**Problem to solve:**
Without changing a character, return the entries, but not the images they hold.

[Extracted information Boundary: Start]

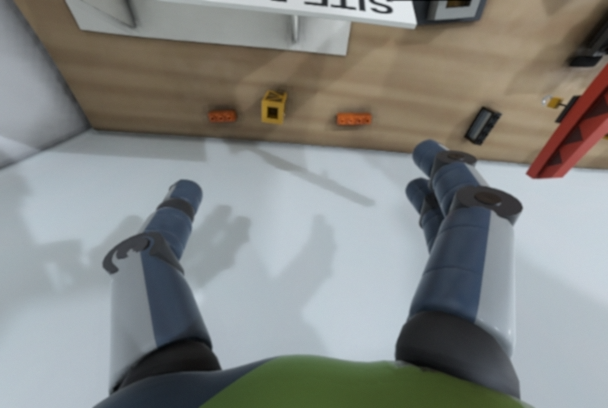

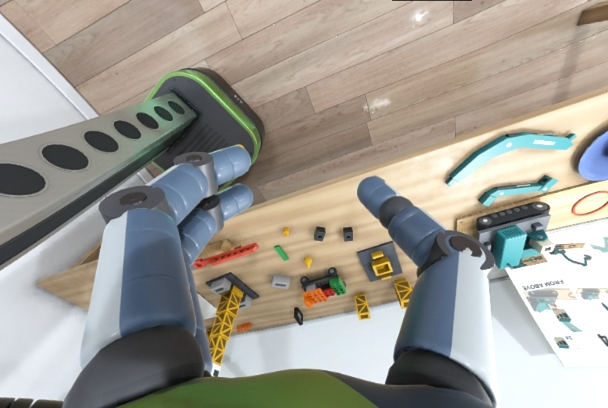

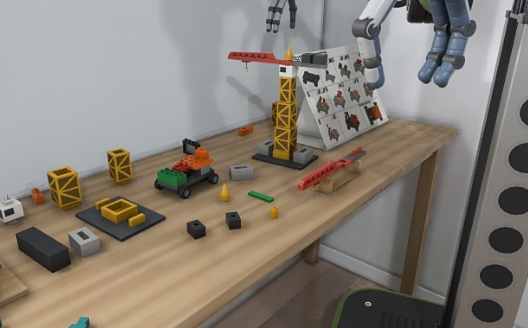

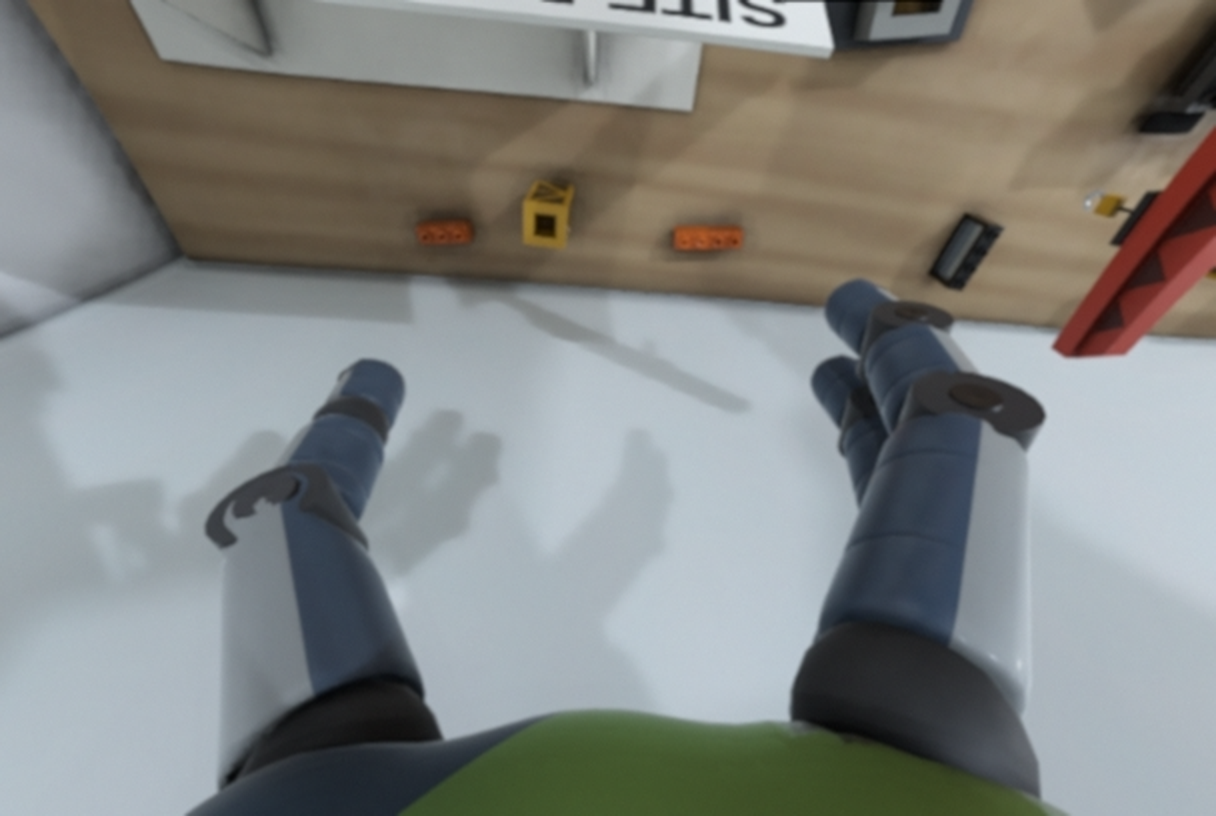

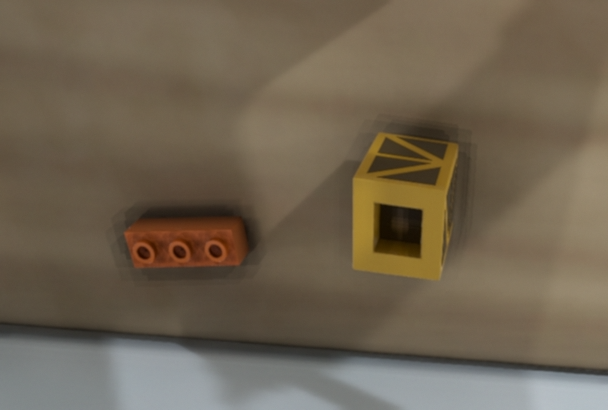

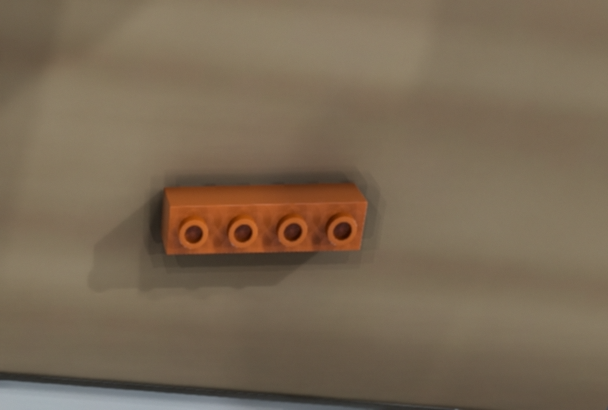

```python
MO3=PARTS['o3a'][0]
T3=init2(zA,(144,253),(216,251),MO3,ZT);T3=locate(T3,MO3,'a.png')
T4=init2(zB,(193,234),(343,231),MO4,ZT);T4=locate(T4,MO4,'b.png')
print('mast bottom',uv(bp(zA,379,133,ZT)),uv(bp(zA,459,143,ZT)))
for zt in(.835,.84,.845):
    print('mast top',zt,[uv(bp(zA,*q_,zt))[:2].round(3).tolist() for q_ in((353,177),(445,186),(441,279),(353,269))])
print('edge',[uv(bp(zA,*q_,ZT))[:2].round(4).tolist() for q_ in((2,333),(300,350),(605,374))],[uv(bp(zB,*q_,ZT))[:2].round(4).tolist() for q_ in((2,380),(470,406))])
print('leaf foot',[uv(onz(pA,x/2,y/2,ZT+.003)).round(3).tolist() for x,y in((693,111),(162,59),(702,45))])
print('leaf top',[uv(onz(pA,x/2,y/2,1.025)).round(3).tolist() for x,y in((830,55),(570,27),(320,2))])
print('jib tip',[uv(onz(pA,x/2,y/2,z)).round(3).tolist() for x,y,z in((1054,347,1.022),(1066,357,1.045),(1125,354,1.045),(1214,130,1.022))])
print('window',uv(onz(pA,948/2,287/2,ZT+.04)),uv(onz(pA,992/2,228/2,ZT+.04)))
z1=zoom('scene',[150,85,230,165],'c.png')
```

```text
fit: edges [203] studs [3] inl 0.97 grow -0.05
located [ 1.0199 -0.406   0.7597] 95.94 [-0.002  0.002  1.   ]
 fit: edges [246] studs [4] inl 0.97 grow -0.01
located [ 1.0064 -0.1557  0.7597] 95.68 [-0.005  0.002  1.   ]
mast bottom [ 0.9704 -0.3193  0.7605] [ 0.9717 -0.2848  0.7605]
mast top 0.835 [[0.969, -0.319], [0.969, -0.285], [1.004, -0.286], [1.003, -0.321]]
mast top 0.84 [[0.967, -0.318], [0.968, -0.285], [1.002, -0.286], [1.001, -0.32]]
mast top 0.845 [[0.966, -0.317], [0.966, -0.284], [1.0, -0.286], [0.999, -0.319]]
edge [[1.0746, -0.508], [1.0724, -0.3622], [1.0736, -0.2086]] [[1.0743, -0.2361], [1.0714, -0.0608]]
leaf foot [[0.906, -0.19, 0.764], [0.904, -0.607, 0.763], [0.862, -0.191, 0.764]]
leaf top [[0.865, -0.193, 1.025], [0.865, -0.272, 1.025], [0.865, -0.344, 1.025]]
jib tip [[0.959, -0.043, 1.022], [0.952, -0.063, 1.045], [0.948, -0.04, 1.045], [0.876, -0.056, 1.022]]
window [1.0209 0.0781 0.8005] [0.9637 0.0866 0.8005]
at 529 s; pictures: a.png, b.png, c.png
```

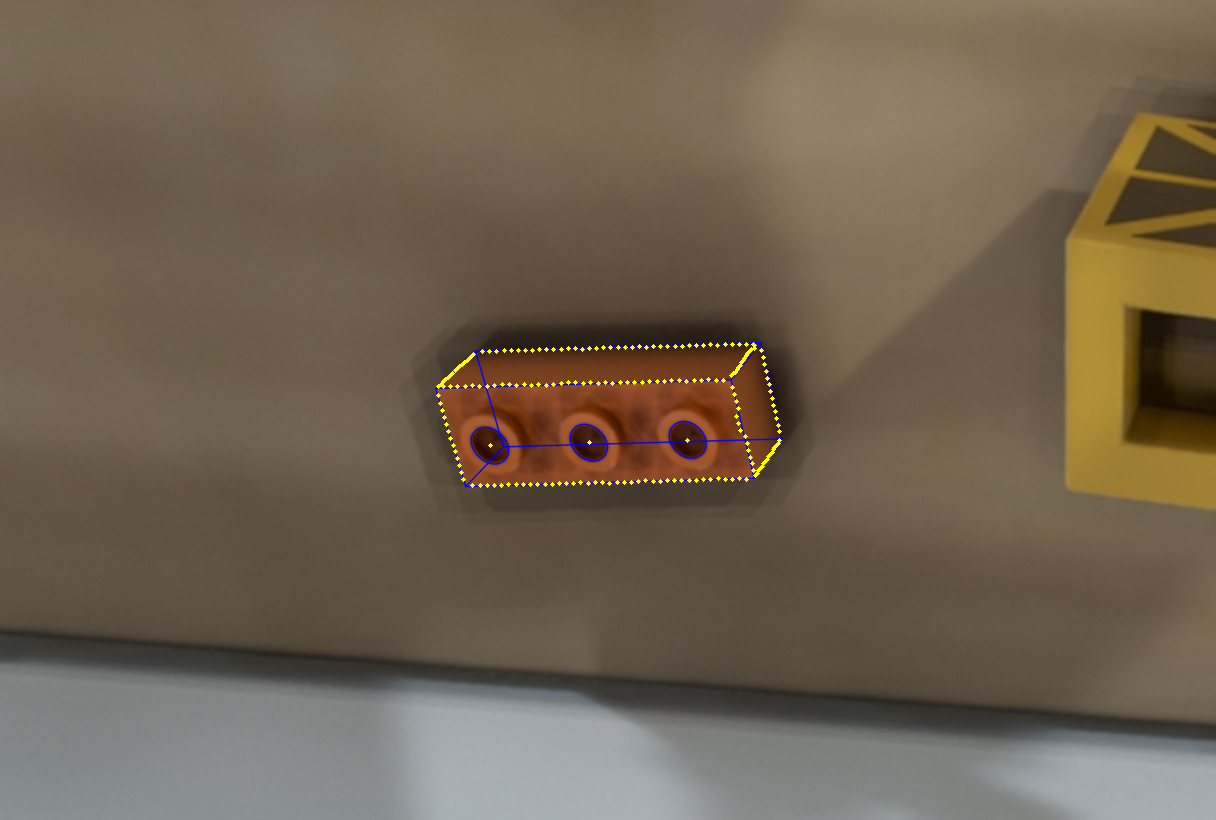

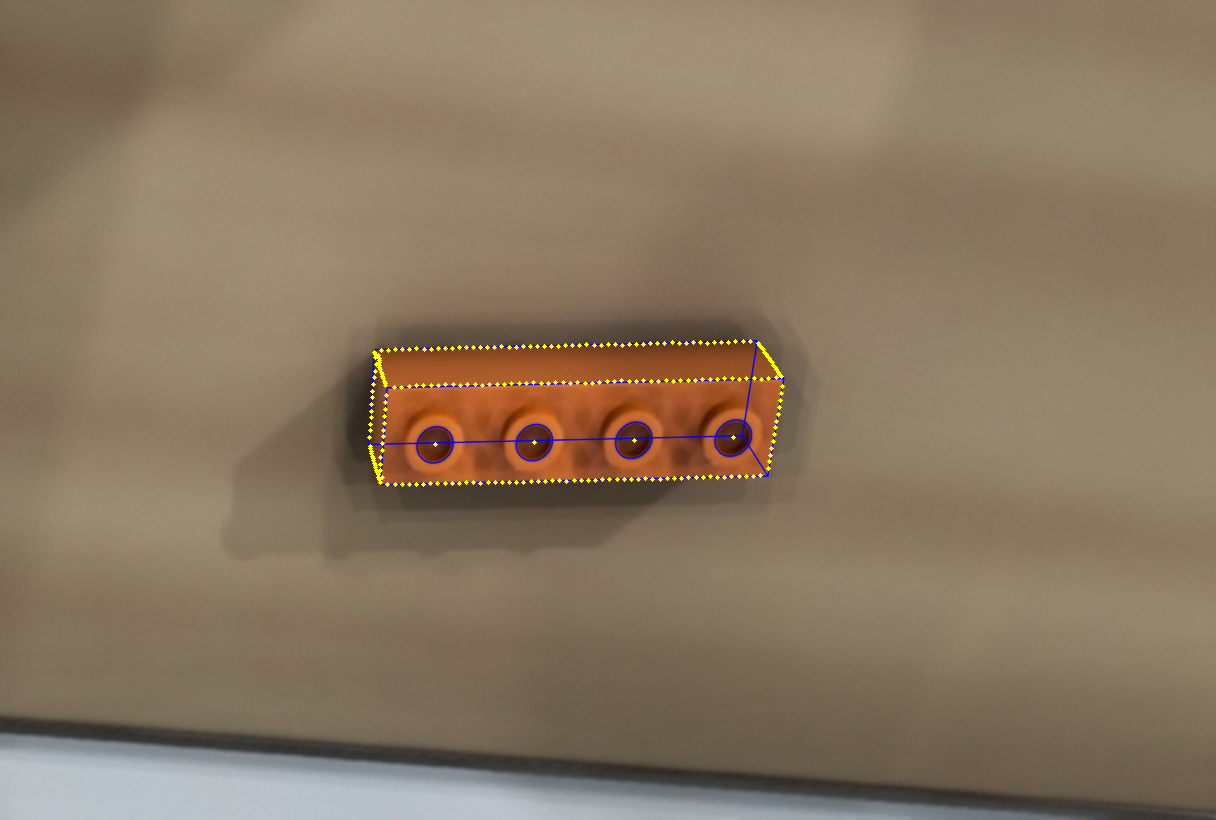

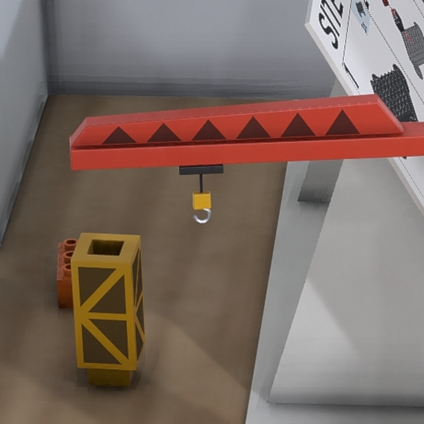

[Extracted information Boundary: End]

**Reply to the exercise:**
```python
MO3=PARTS['o3a'][0]
T3=init2(zA,(144,253),(216,251),MO3,ZT);T3=locate(T3,MO3,'a.png')
T4=init2(zB,(193,234),(343,231),MO4,ZT);T4=locate(T4,MO4,'b.png')
print('mast bottom',uv(bp(zA,379,133,ZT)),uv(bp(zA,459,143,ZT)))
for zt in(.835,.84,.845):
    print('mast top',zt,[uv(bp(zA,*q_,zt))[:2].round(3).tolist() for q_ in((353,177),(445,186),(441,279),(353,269))])
print('edge',[uv(bp(zA,*q_,ZT))[:2].round(4).tolist() for q_ in((2,333),(300,350),(605,374))],[uv(bp(zB,*q_,ZT))[:2].round(4).tolist() for q_ in((2,380),(470,406))])
print('leaf foot',[uv(onz(pA,x/2,y/2,ZT+.003)).round(3).tolist() for x,y in((693,111),(162,59),(702,45))])
print('leaf top',[uv(onz(pA,x/2,y/2,1.025)).round(3).tolist() for x,y in((830,55),(570,27),(320,2))])
print('jib tip',[uv(onz(pA,x/2,y/2,z)).round(3).tolist() for x,y,z in((1054,347,1.022),(1066,357,1.045),(1125,354,1.045),(1214,130,1.022))])
print('window',uv(onz(pA,948/2,287/2,ZT+.04)),uv(onz(pA,992/2,228/2,ZT+.04)))
z1=zoom('scene',[150,85,230,165],'c.png')
```

```text
fit: edges [203] studs [3] inl 0.97 grow -0.05
located [ 1.0199 -0.406   0.7597] 95.94 [-0.002  0.002  1.   ]
 fit: edges [246] studs [4] inl 0.97 grow -0.01
located [ 1.0064 -0.1557  0.7597] 95.68 [-0.005  0.002  1.   ]
mast bottom [ 0.9704 -0.3193  0.7605] [ 0.9717 -0.2848  0.7605]
mast top 0.835 [[0.969, -0.319], [0.969, -0.285], [1.004, -0.286], [1.003, -0.321]]
mast top 0.84 [[0.967, -0.318], [0.968, -0.285], [1.002, -0.286], [1.001, -0.32]]
mast top 0.845 [[0.966, -0.317], [0.966, -0.284], [1.0, -0.286], [0.999, -0.319]]
edge [[1.0746, -0.508], [1.0724, -0.3622], [1.0736, -0.2086]] [[1.0743, -0.2361], [1.0714, -0.0608]]
leaf foot [[0.906, -0.19, 0.764], [0.904, -0.607, 0.763], [0.862, -0.191, 0.764]]
leaf top [[0.865, -0.193, 1.025], [0.865, -0.272, 1.025], [0.865, -0.344, 1.025]]
jib tip [[0.959, -0.043, 1.022], [0.952, -0.063, 1.045], [0.948, -0.04, 1.045], [0.876, -0.056, 1.022]]
window [1.0209 0.0781 0.8005] [0.9637 0.0866 0.8005]
at 529 s; pictures: a.png, b.png, c.png
```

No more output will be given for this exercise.